Is the tide turning?
I wrote the other day about how libertarian blogs seemed to be in decline; now the latest UK Wikio rankings appear to show that left blogs are on the rise, with the usual suspects toppled from top spot and Tories tumbling all over the place. And yes look, there's some fool with a monkey at No 15.
It may be tempting for us on the left to mutually backslap and go into a circlejerk of self-aggrandisement, but that would be hubris and probably quite wrong. We don't know if anything has really changed - those figures could be a blip, as Matt Wardman explains, or they could simply be the result of an adjustment to the algorithm. The figures always have been a bit of a circlejerk due to the incestuous linking between certain blogs and there's no reason to suppose that's stopped - or that people rather put out by being knocked off their perch won't figure out a new way to push themselves up.
All that said, though, it's not a surprise that there should be some adjustment in our view of political blogs after the election. The right must find it tough to get the same ire they did for New Labour. They're in power now, and it's the left who provide the counterpoint - Tories, Lib Dems and small-state right-wingers are very much the establishment. If you want to hear someone go on and on about the deficit, Labour's mess, £120m interest a day, cuts being tough choices because of Labour, and so on, you don't need to find it on a blog - it's there on the news from the Government, or from the Tory Party machine at Conservative Home. Genuine blogs need to either be entertaining, or well written, or provide something different, to keep interest going.

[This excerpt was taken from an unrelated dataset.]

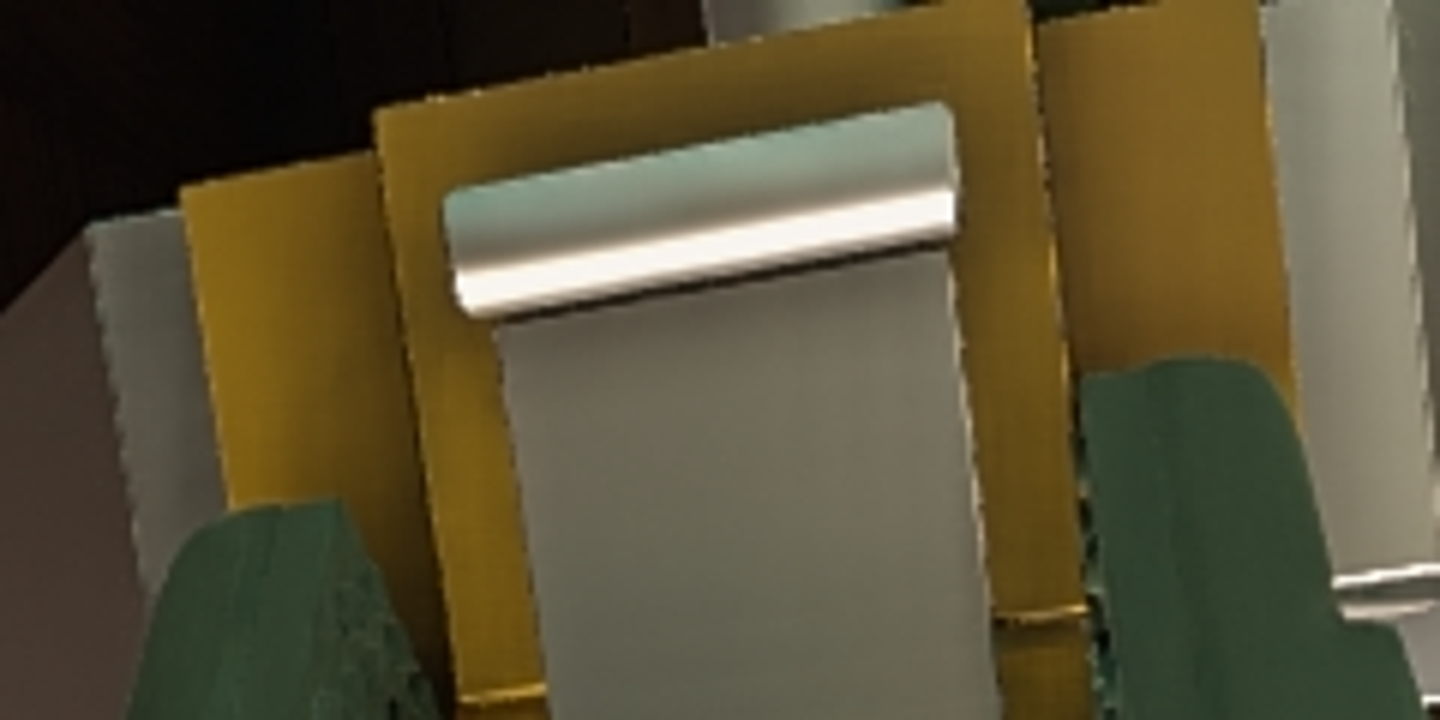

Maybe it's hard now that there's not the appetite for hilariously pretending on a daily basis that Gordon Brown is mentally ill, but there you are. It's harder to be a challenger than a cheerleader, but it's time to start trying; I don't think people look to political blogs to simply confirm that the Government is lovely and the last lot were a shower. We can get that in the mainstream.
As I've said, if there are ways to fiddle the figures, people will work it out. November might have provided a nice surprise for some of us, but I'd be surprised if it lasted. All the same, I think it's a bit of a correction or adjustment towards a more accurate picture of UK blogs. But we'll see. I'll wait and see for a couple of months before we can say anything approaching the idea that left blogging is on top.
Related posts:



November 4th, 2010 - 09:52
That it should be happening at the same time as punters talk sense on the Mail website (the comment threads under the Cameron Photographer and Nutt Drug Report stories) is certainly encouraging.
November 4th, 2010 - 09:55
As an amateur statistician, looking at those rankings a clear feature is the level of volatility. If one blog can gain 53 places since the previous list (congrats!) then we can theorise that any other blog can have a similar or even slightly less large change in either direction by the next time the list is produced, and therefore trying to read any trends in the data is very difficult indeed.
Presumably this will settle down over time as markets tend to mature and stabalise (witness dot com stocks 10 years ago compared to now; Amazon increase x100 then lost 90 of that, ending up at a mere x10 increase, whereas other highly values stocks simply went bust). And no doubt the change in government will have some effect on political blogs. But I would be wary of reading too much detail or long term patterns.
November 8th, 2010 - 15:04
As an even more amateur statistician, this is a one month volatile sample which is normally more stables
Change of algorithm too.
My detailed comment here.
November 4th, 2010 - 13:16
I just wanted to tentatively put a hand up and say that there’s no need to keep sticking with the left-good right-bad hypothesis. I’m a Liberatarian and I’m sure you and I would disagree heavily on economics but socially we’re certainly in tune, I hate the Daily Mail and the Tea Party and snivelling Lib Dems just as most on the left do. I want more freedom and no restrictions on freedom of the press just as the left do but I’m technically right-wing and therefore the bogieman. I really love the posts on this blog but I don’t think it’s a hugely left-wing blog it’s just rationality and sense which attract me.
November 4th, 2010 - 13:27
Well I would agree with a lot of what you’ve said there. I’m naturally a liberal-left type person but I’m not rigidly sticking to any doctrine.
November 6th, 2010 - 21:02
I think people should be free from ignorance, poverty and crime.
Do you?
I don’t think so.
Because these fundamental freedoms all require government intervention.
Your libertarian “freedom” is a narrow selfish freedom for a small clique of rich people not to be taxed.
That’s why libertarians are laughed at. Rightly so.
November 5th, 2010 - 12:01
It’s all a quite simple
Yes there’s something significant happening, but this month they turned up the Twitter factor, and the left is more mobhanded on Twitter.
Not judging just describing.
Twill rebalance I suspect, but not all the way back.
Main concern: God save us from any new blog traffic wars.
November 5th, 2010 - 12:53
Yes, I wonder if certain people will suddenly start pimping a lot of blog posts on Twitter much more than they usually do…
November 8th, 2010 - 15:06
Sensible people have their RSS aliassed into their Twitter anyway
.
More comment from me later. Wikio currently digesting feedback.